61 The Macquarie Dictionary On Line defines punishment thus:
1. the act of punishing.
2. the fact of being punished, as for an offence or fault.
3. that which is inflicted as a penalty in punishing.
62 In my opinion, when considered in the context of disciplinary proceedings under the Act, the issue of a reprimand to an authority holder is inflicted as a punishment for conduct found by the Commissioner, which the Act specifies merits such action. While there is no doubt that the protection of the public is a central purpose sought to be achieved by those proceedings, the fact that a reprimand operates as a public censure with attendant adverse consequences to authority holders is obvious. In Ms Cruz and Mr Preston's case they were reprimanded for improper conduct under s 56(c). While their offences were disciplinary ones, rather than criminal offences, they are nonetheless offences for which they have been punished by reprimand and public censure. I am satisfied that the determinations of the Commissioner to reprimand them under s 62(c) are decisions to impose a penalty under Part 4 of the Act, which give rise to a right to seek a review under s 83B(3)(a).
63 As both Ms Cruz and Mr Preston are persons aggrieved by such a decision, the Tribunal has review jurisdiction under s 83B of the Act and s 38 of the Administrative Decisions Tribunal Act 1997.

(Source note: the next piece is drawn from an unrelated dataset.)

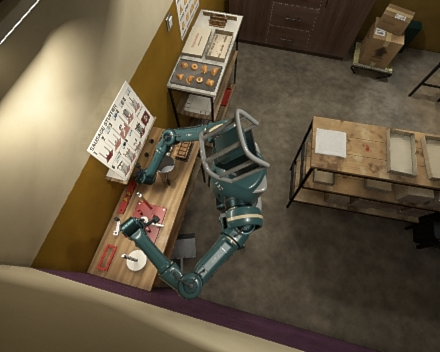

64 I note that in their submissions Ms Cruz and Mr Preston raised arguments going to the fact that the Commissioner had always advised them that they had a right to review a decision to reprimand. In view of the conclusion I have reached it is not necessary to traverse that ground.
65 I will direct that these matters be listed for directions on Friday 3 April 2009 at 2pm at which time further directions and any applications for stays will be considered.